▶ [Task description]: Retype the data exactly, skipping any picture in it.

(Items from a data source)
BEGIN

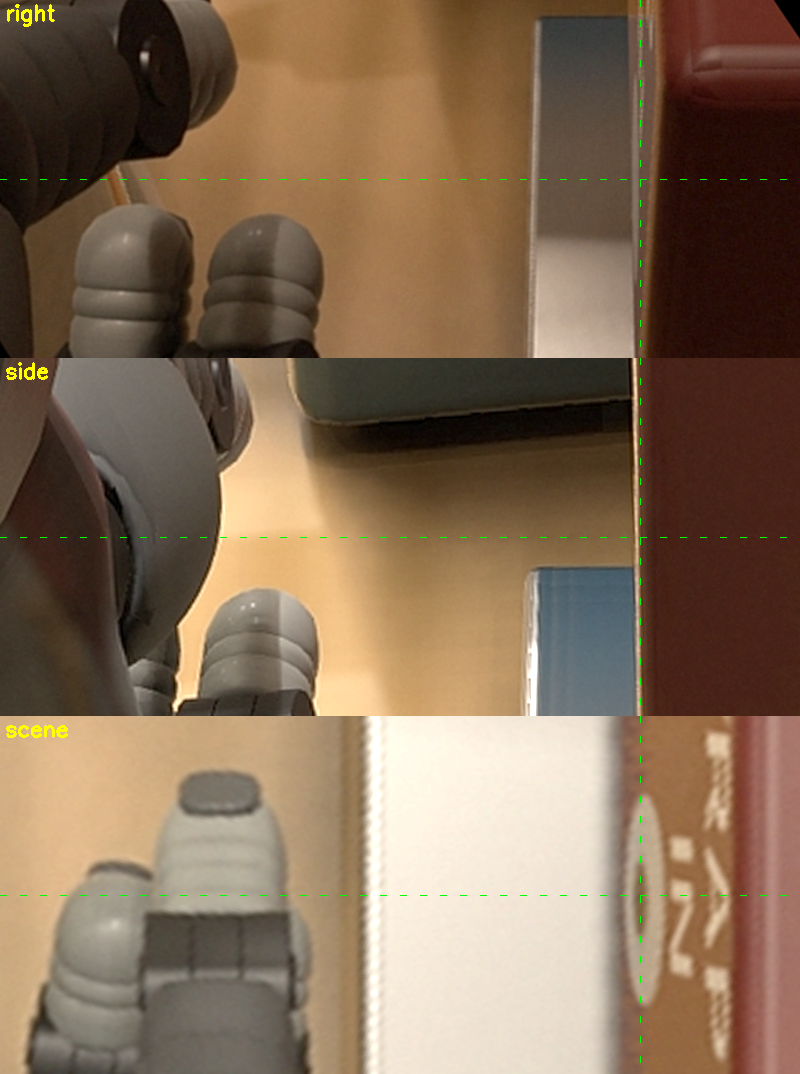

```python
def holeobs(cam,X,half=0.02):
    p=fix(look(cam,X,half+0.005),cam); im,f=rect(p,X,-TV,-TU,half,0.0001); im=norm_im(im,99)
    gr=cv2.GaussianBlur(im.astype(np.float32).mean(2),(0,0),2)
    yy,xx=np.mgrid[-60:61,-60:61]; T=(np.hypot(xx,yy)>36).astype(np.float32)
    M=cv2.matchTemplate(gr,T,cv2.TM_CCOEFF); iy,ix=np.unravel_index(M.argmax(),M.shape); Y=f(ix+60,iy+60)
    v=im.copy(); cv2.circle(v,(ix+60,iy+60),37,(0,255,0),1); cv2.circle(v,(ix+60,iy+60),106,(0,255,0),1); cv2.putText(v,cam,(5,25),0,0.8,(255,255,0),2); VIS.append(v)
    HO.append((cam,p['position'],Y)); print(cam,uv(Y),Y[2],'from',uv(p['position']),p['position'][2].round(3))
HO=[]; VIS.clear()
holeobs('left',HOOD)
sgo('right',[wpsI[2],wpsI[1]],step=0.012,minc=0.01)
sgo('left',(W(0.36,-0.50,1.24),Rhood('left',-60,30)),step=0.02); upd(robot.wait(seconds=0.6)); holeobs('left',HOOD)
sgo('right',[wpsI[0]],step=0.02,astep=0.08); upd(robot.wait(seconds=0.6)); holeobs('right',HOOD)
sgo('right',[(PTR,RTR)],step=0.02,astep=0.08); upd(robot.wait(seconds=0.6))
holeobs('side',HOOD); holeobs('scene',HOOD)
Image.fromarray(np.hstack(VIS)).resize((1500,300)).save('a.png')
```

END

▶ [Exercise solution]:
```python
def holeobs(cam,X,half=0.02):
    p=fix(look(cam,X,half+0.005),cam); im,f=rect(p,X,-TV,-TU,half,0.0001); im=norm_im(im,99)
    gr=cv2.GaussianBlur(im.astype(np.float32).mean(2),(0,0),2)
    yy,xx=np.mgrid[-60:61,-60:61]; T=(np.hypot(xx,yy)>36).astype(np.float32)
    M=cv2.matchTemplate(gr,T,cv2.TM_CCOEFF); iy,ix=np.unravel_index(M.argmax(),M.shape); Y=f(ix+60,iy+60)
    v=im.copy(); cv2.circle(v,(ix+60,iy+60),37,(0,255,0),1); cv2.circle(v,(ix+60,iy+60),106,(0,255,0),1); cv2.putText(v,cam,(5,25),0,0.8,(255,255,0),2); VIS.append(v)
    HO.append((cam,p['position'],Y)); print(cam,uv(Y),Y[2],'from',uv(p['position']),p['position'][2].round(3))
HO=[]; VIS.clear()
holeobs('left',HOOD)
sgo('right',[wpsI[2],wpsI[1]],step=0.012,minc=0.01)
sgo('left',(W(0.36,-0.50,1.24),Rhood('left',-60,30)),step=0.02); upd(robot.wait(seconds=0.6)); holeobs('left',HOOD)
sgo('right',[wpsI[0]],step=0.02,astep=0.08); upd(robot.wait(seconds=0.6)); holeobs('right',HOOD)
sgo('right',[(PTR,RTR)],step=0.02,astep=0.08); upd(robot.wait(seconds=0.6))
holeobs('side',HOOD); holeobs('scene',HOOD)
Image.fromarray(np.hstack(VIS)).resize((1500,300)).save('a.png')
```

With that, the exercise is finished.